Diálogo con el pasado y el presente

27/03/2021

Los hermanos

 

Introducción 

Libro "Quien soy. Relatos sobre identidad, nietos y reencuentros" editado por Calibroscopio.

 

          Los cuentos, por lo general, salen de la imaginación de los escritores, y la imaginación, como sabés, puede brotarte de algo que te haya ocurrido, de algo que te hayan contado o, por ejemplo, de tan solo mirar por la ventana. 

          Los relatos que vas a leer en este libro son resultado del trabajo de ocho de los más importantes escritores e ilustradores argentinos, después de que escucharon a cada uno de los protagonistas de las historias, de ser atravesados por esas palabras y de volcar en sus papeles o teclado las palabras y las imágenes de la forma que a ellos les resonaron. 

          Estos protagonistas, que por estos días rondan los 40 años de edad, fueron víctimas, cuando eran muy chiquitos (en algunos casos hasta estaban en las panzas de sus mamás), de la etapa más cruel de la historia de la Argentina.

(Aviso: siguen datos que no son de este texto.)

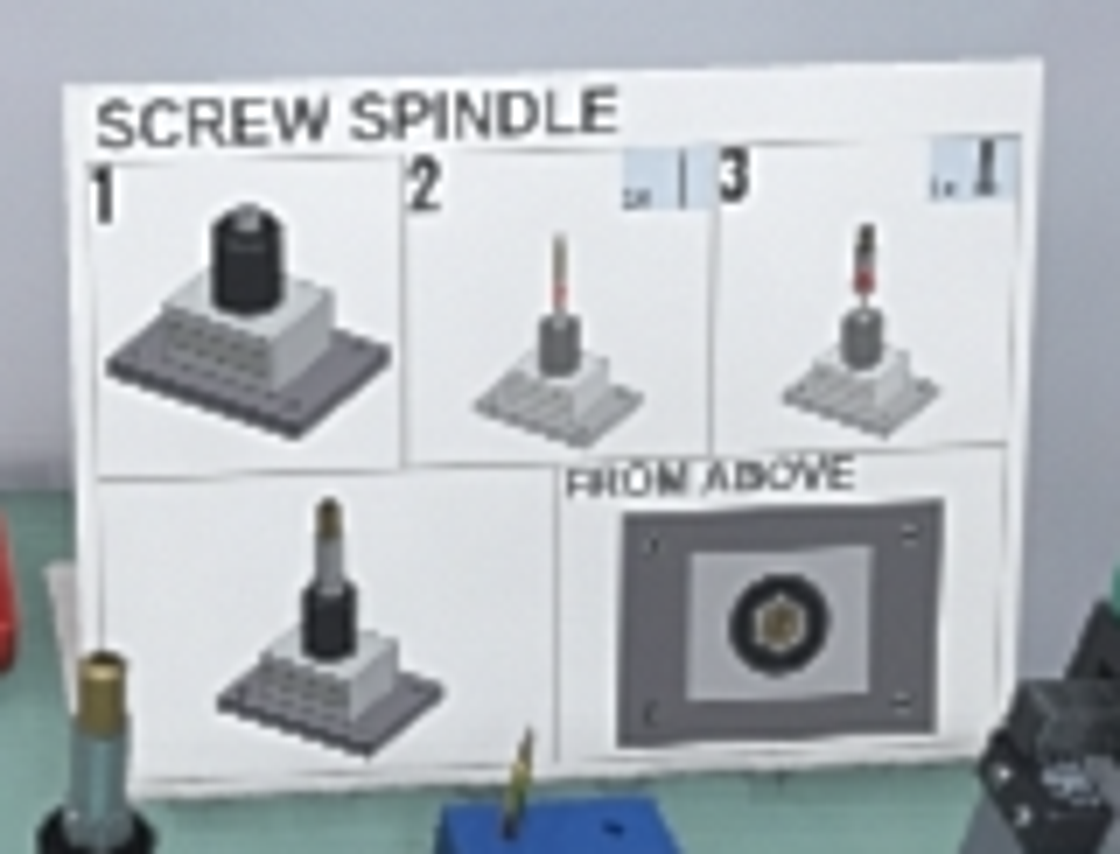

En 1976, el gobierno que había sido elegido democráticamente fue desplazado por la fuerza, por militares que decidieron los destinos del país. 

          Y los de la vida de la gente. 

          Porque muchas de las cosas que estos militares y sus cómplices civiles hicieron, podrían inscribirse entre las más aberrantes que sufrió la humanidad. 

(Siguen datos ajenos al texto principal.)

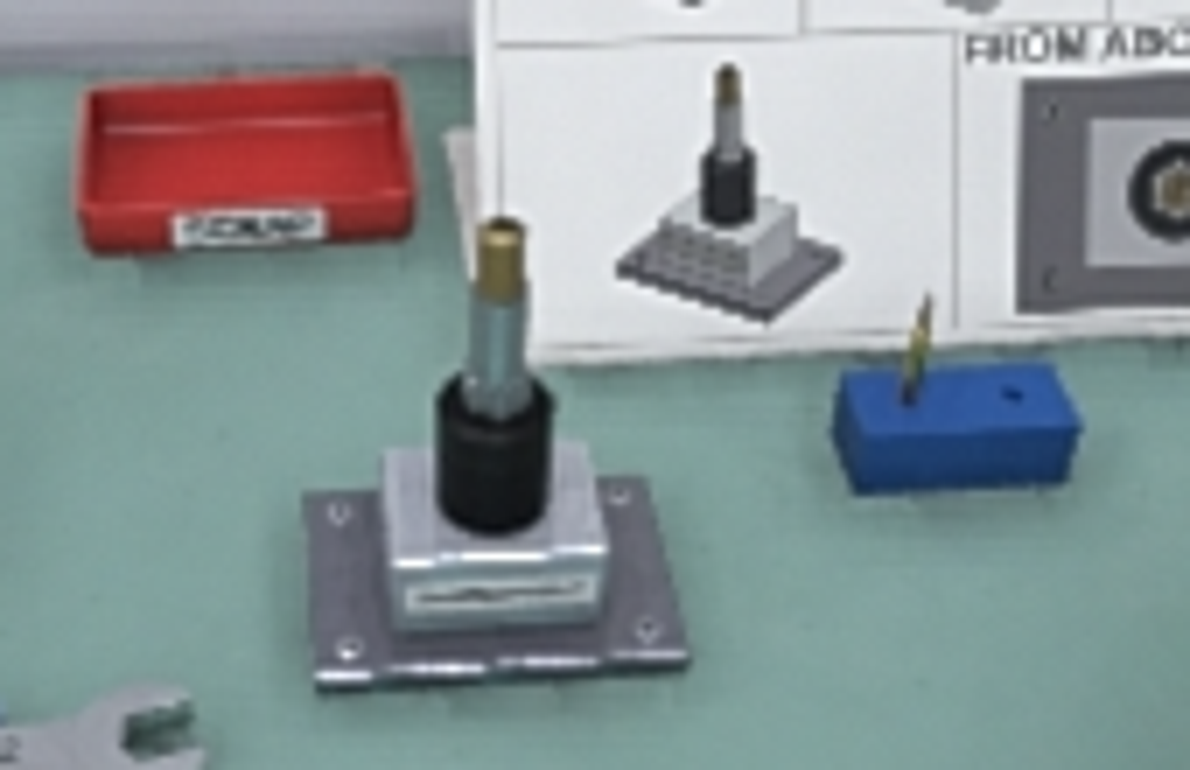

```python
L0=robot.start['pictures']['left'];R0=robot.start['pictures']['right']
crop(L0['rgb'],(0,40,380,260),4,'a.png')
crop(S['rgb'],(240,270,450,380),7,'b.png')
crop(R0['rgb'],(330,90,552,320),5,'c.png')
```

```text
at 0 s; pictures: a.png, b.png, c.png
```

          A estos chicos, los de los relatos de este libro, les robaron su identidad. Les falsificaron sus nombres, les mintieron acerca de cuál era su historia y de quiénes eran sus familiares. Les robaron su identidad e hicieron desaparecer a sus padres sin saberse, hasta hoy, dónde está la mayoría de ellos. 

          A medida que los años pasaron, esos chicos, que se calcula son cerca de 400, fueron creciendo con las familias a las que fueron entregados. Algunos de ellos quedaron con los propios militares asesinos; otros chicos, con familias cómplices de esos militares. Y también hubo personas que recibieron a los chicos sin saber cuál era su origen. 

          Los gobiernos militares se sucedieron sumando cada vez más desastres a nuestra historia. Cuando se vieron cercados por nuevas protestas de la gente en reclamo de sus derechos, inventaron una guerra que costó más vidas de jóvenes inocentes. 

          Fue quizá ese el último intento de los militares por sostenerse, pero terminó en realidad desmoronando su gobierno. 

          Desde ese momento el país recuperó la democracia, fue cambiando de gobernantes, avanzando, retrocediendo y volviendo a avanzar en el castigo a los responsables de los graves delitos cometidos. Lo que nunca cambió fue el empuje y la energía de las abuelas y familiares de todos esos niños, que los buscaron y los buscan incansablemente para contarles la verdad y darles todo el amor que también hubieran querido darles sus papás. 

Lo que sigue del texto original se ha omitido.